“Algunas palabras se quedan grabadas por mucho tiempo, y algunas noches dejan recuerdo para siempre.”
Han pasado cerca de diez años desde que Lane Daniels dejó Vancouver para aventurarse en un viaje de tren. El huir de un padre que le rompió seis costillas y le desfiguró la mano con un martillo, lo adentró al mundo de las carreras ilegales en Los Ángeles. Portando tatuajes, chaquetas de cuero y desfiles de mujeres, olvidó los recuerdos que quemó conjuntamente con su padre. Lane olvidó sus raíces, y con ellas a Verity, una apasionada de los gatos, los diarios y los dibujos. La amistad de ambos era sólida, pero hasta una borrachera de diecisiete, fue cuando tuvieron el valor de decir aquello que los quemaba por dentro.

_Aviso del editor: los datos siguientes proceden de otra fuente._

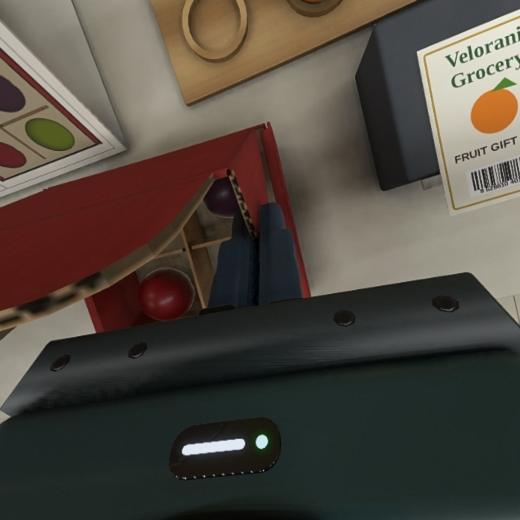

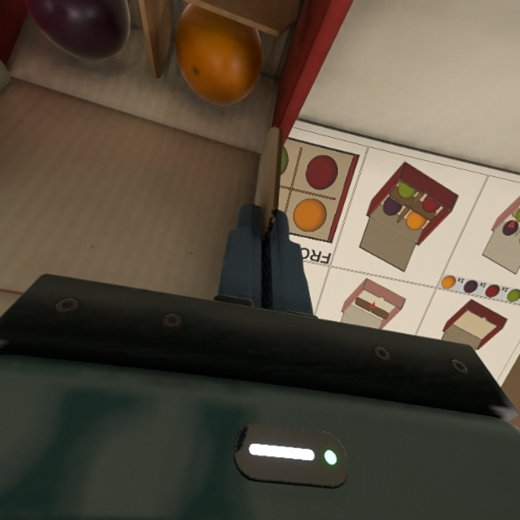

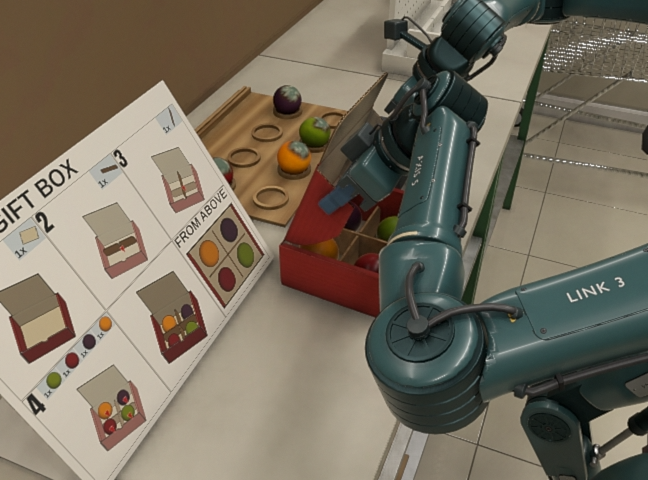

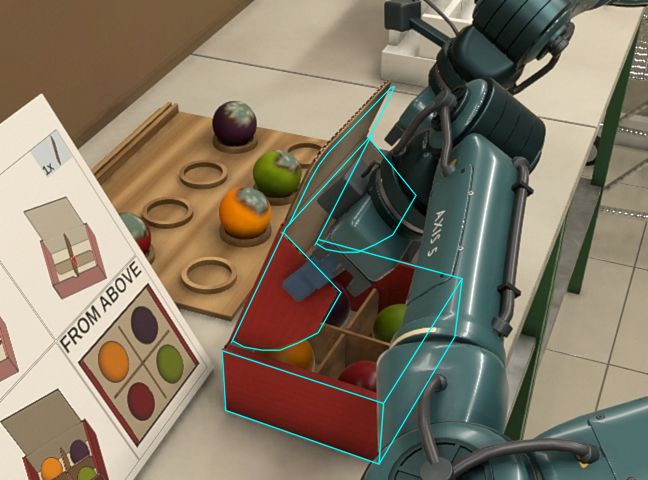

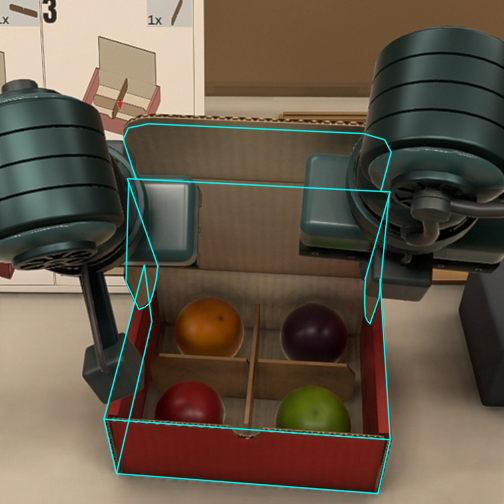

Lane le suplicó huir con él, pero Verity cuidaba de su abuela y no llegó al tren donde él la esperaba. En Vancouver se quedó la jovencita con vómitos y dos líneas rosadas en una prueba de embarazo. Verity no deseaba que el chico regresara a su hogar destruido, y por diez años mantuvo el secreto de las coletas doradas. No hubo llamadas, cartas, reencuentros ni sospechas.
Todo estuvo en paz hasta el funeral de la abuela de Lane, cuando aquel muchacho que se marchó con una valija rota, regresó convertido en un hombre imponente y con un pasado que no quería recordar. Una década bastaría para que olvidasen al otro, pero cuando se reencontraron en ese funeral marchito, lo primero que Lane miró fue la pequeña en la mano de Verity.
Una pregunta bastó para que todo lo que Lane construyó se tambaleara. En su vida no había lugar para el romance, y la de Verity estaba consagrada a su matrimonio.
“Algunos secretos deben permanecer ocultos para siempre, y otros son tan visibles como los tatuajes.”